Based on the available literature reports on PK studies of QDs and SWNTs, a few general principles can be established. First, surface functionalization is the most important factor to alter and fine-tune the PK of nanoparticles. Let’s take CNTs as the example: optimally surface-functionalized CNTs with biocompatible coating (e.g. PEGylation) exhibited much lower toxicity, prolonged blood circulation half-life, reduced uptake in the MPS, and enhanced tumor-targeting efficiency in vivo than the CNTs without appropriate surface coating. The same rule is also generally applicable for QD-based agents. Second, besides the surface functionalization/chemistry, morphology of nanoparticles also matters. The right shape and size of nanoparticles can result in less non-specific capture by macrophages, which can also affect their excretion route, circulation half-life, as well as how they will interact with different tissues in vivo. Last but not least, the route from which the nanoparticles enter the body and the dose administered also contributes to the overall PK profile of nanoparticles. Oral administration of nanoparticles can be well-tolerated at a comparatively high dose, while intravenous/intraperitoneal/intratracheal administration of nanoparticles may be more likely to trigger acute and/or chronic toxicity, which can be closely associated with their surface chemistry.

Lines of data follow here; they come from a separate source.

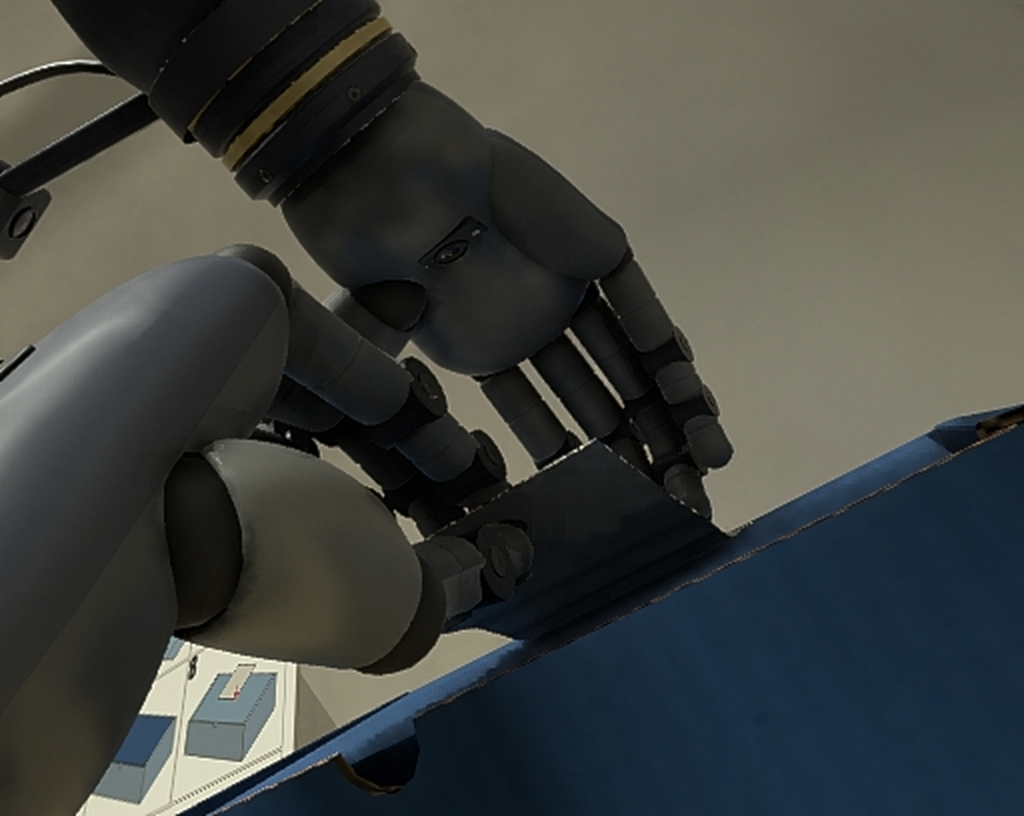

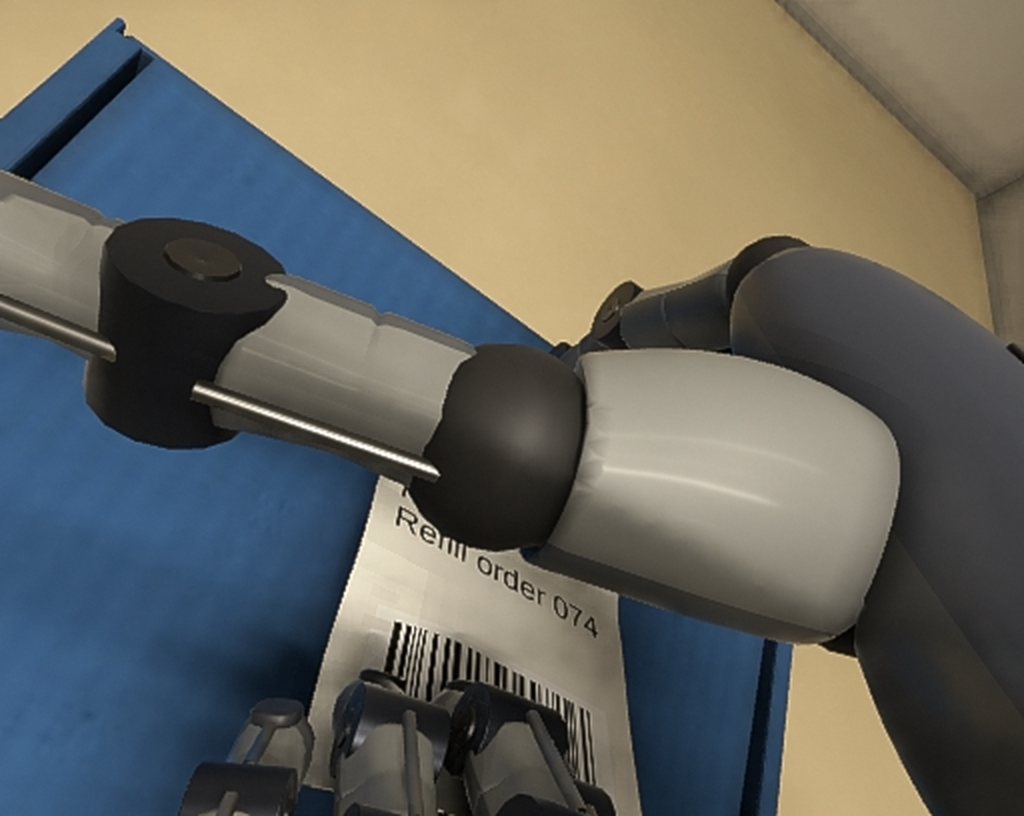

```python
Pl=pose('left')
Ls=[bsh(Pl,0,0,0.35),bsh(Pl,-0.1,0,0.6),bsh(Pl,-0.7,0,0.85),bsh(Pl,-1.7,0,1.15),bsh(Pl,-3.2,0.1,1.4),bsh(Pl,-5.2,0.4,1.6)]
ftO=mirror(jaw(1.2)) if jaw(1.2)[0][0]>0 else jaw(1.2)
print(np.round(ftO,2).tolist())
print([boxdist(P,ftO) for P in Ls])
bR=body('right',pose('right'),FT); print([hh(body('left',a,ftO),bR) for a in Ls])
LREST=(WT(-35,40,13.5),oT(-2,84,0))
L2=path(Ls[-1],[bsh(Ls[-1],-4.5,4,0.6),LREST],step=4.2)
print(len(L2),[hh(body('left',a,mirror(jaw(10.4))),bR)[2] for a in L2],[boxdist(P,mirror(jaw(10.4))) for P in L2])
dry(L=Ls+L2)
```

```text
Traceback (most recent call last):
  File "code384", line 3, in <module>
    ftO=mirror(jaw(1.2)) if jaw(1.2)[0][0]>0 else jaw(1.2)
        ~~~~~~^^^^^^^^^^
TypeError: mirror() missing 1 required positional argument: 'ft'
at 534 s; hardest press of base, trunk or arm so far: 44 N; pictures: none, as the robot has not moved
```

Recently, nanotoxicology has emerged as a new branch of toxicology for studying the undesirable effects of nanoparticles [112–115]. Development of novel nanoparticles for biomedical applications must proceed in tandem with the assessment of any toxicological side effects. A thorough understanding of the PK profiles of various nanoparticles is necessary for risk assessment and minimizing any adverse effects to the patients or the environment. We believe that the key question is not how toxic the nanoparticles themselves are, but how to modify and functionalize them so that they do not exhibit acute/chronic toxicity, can be cleared from the body over time, and thereby can be best used for biomedical applications. Robust chemistry for surface modification of nanoparticles is the key to success in future biomedical and clinical applications.

It is anticipated that the emergence of new nanotechnology will facilitate the development of novel drug delivery systems that can not only specifically deliver a drug to the target tissue, but also release it locally and efficiently. The future of nanomedicine lies in multifunctional nanoplatforms which combine both therapeutic components and non-invasive imaging. Such integration of diagnostic imaging capability with therapeutic interventions, often termed as “theranostics” [14, 116–118], is critical to addressing the challenges of cancer heterogeneity and adaptation. With the unprecedented initiatives such as the NCI Alliance for Nanotechnology in Cancer that encompasses the public and private sectors, designed to accelerate the applications of the best capabilities of nanotechnology to cancer [2], it is expected that promising molecular discoveries will be efficiently translated into the clinic to benefit (cancer) patients. Nanotechnology can provide the technical power and tools that will enable the development of new diagnostics, therapeutics, and preventives which can radically change the way we diagnose, treat, and prevent cancer.